Les violences de 1983 et la Marche pour l’égalité et contre le racisme

27 Pour ce qui est des années 1980, 321 affaires prenant pour cible des Maghrébins ont été dénoncées par les militants ou rendues publiques par la presse. 67 affaires ont lieu en 1983. À nouveau, ces violences ont servi d’éléments déclencheurs à la mobilisation qu’incarne la Marche de 1983 : « On n’a pas marché pour la carte, on a marché pour les morts » [31], témoigne une marcheuse, propos qui rejoignent les motifs de la manifestation énoncés dans les tracts de l’année 1983. Dans l’appel à la Marche, les membres de sos Avenir Minguettes déclarent qu’ils appellent à marcher en raison des inégalités auxquelles ils sont confrontés et « parce que se multiplient les attentats, crimes, agressions racistes [...]. Abdelkader (17 ans), assassiné ; Abdennbi G. (19 ans), assassiné ; Nacer M. (18 ans), blessé et paralysé à vie ; Moussa M. (19 ans), assassiné ; Yazid G. (23 ans), assassiné ; Toumi D. (20 ans), blessé ; Toufik O. (9 ans) assassiné... » [32].
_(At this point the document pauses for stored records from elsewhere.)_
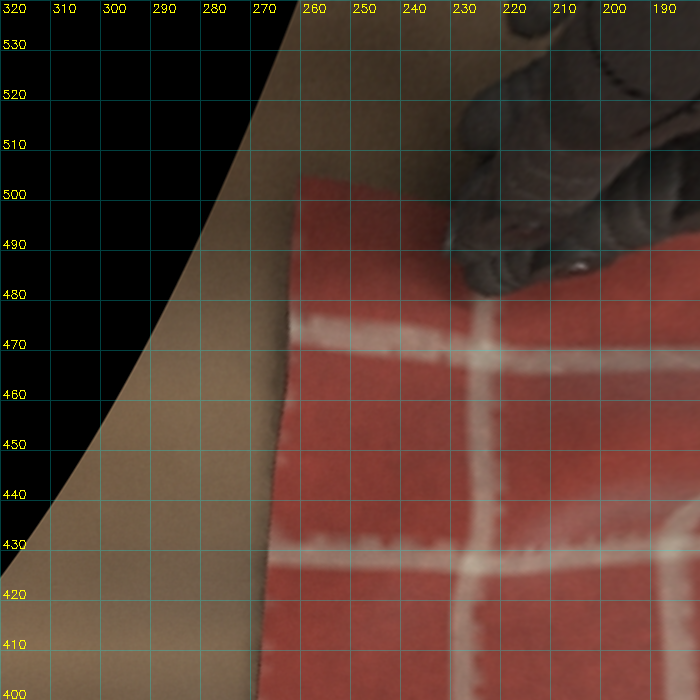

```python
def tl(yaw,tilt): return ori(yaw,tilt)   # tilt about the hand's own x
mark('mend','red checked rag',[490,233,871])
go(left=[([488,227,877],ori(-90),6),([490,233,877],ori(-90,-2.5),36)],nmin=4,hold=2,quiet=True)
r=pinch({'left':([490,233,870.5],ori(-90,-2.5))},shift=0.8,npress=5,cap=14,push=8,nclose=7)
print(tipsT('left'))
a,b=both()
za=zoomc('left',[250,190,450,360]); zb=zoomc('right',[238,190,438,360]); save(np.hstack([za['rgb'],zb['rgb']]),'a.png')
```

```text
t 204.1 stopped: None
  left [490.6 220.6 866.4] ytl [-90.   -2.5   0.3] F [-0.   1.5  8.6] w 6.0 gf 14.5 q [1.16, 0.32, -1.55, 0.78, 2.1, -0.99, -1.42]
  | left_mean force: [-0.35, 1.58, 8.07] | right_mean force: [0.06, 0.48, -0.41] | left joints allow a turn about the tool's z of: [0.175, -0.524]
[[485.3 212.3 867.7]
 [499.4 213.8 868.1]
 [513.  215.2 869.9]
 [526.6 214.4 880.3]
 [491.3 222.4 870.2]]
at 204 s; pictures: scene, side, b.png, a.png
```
28 Parmi les 67 affaires recensées au cours de l’année 1983, on dé-nombre 31 morts et 70 blessés. À nouveau, la plupart des affaires ont eu lieu en Île-de-France (23), dans la Région Provence-Alpes-Côte d’Azur (16) et en Rhône-Alpes (7).
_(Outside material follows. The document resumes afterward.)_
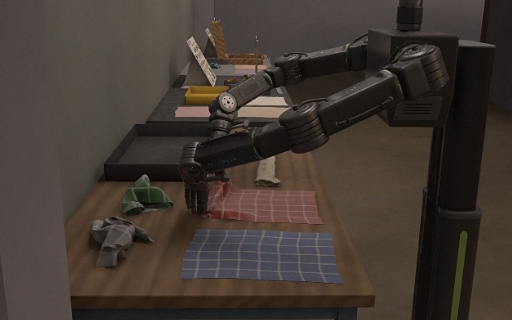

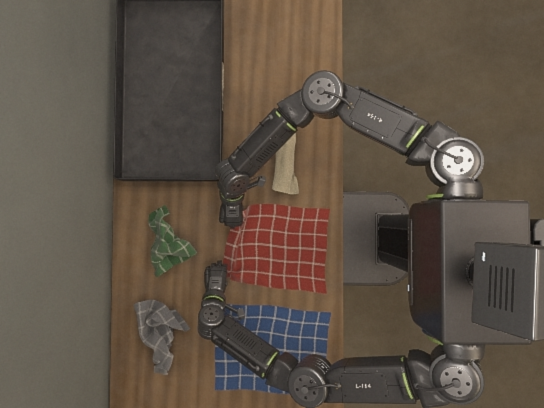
29 En mars 1983, un attentat est commis à la cité de La Cayolle à Marseille le jour du deuxième tour des élections municipales qui voit la première percée électorale du Front national à Dreux. Deux frères de 5 et 12 ans sont touchés, l’un est grièvement blessé, le second décède. Toujours à Marseille, les locaux d’Air Algérie sont la cible d’un attentat. Au mois d’août, Selim G., 18 ans, est tué par balle lors d’une expédition punitive à Aix. L’affaire du Bordeaux-Vintimille a également été retentissante. Alors que les marcheurs poursuivent leur route, au mois de novembre 1983, un touriste algérien de 26 ans est frappé à mort et jeté d’un train en marche par quatre candidats à la Légion étrangère. Citons enfin l’affaire Taoufik O. et l’affaire Kamel L. à La Courneuve. Taoufik O., 9 ans, est mort d’une balle tirée par un voisin qui, d’après les motifs rapportés par la presse, ne supportait pas le bruit que faisait un groupe d’enfants en jouant avec des pétards. À Meudon, Kamel L., 17 ans, a été grièvement blessé par trois individus armés de serpes et de haches [33].
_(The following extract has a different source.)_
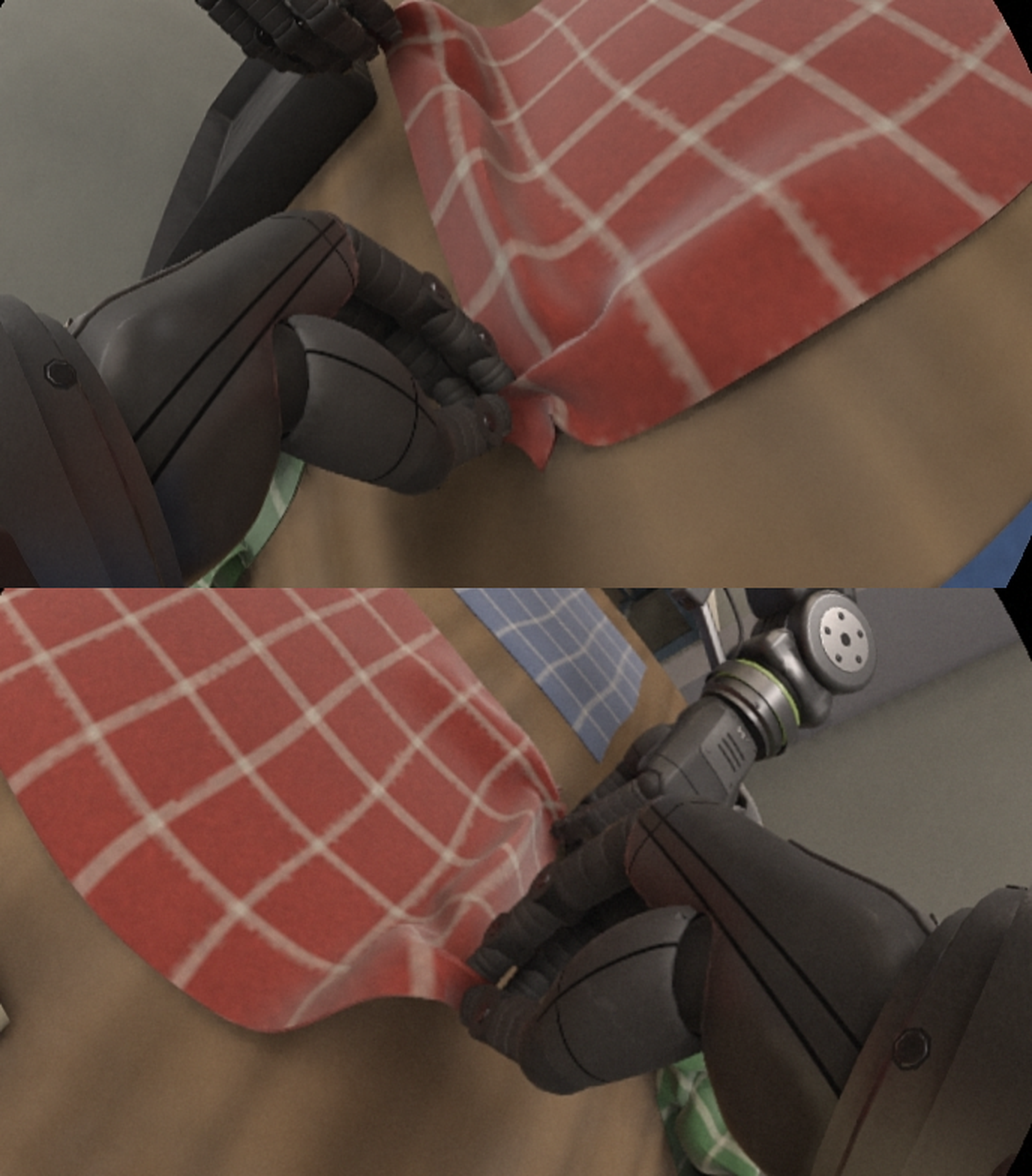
30 Les Maghrébins ont été identifiés et infériorisés en vertu de ce que nous nommons ici leur arabité. Plusieurs conséquences procèdent de cette attribution catégorielle. En créant des groupes, l’ethnicité participe à la stratification sociale, à l’établissement de frontières et à une inégale répartition des ressources socioéconomiques, politiques et symboliques. Les groupes sociaux émergents présentent ainsi des divergences d’intérêt et sont placés dans des situations conflictuelles. Dans ce cadre, les membres du groupe minorisé peuvent être confrontés à des actes de discrimination dans les démarches d’accès à l’emploi, au logement ou à la citoyenneté. Ils peuvent également faire l’objet d’agressions ou d’homicides. Par-delà le contexte dans lequel a lieu l’acte de tuer, qu’il soit spontané ou qu’il advienne suite à une confrontation, la racialisation des rapports sociaux est à même de créer un terrain propice à l’apparition d’une violence spécifique.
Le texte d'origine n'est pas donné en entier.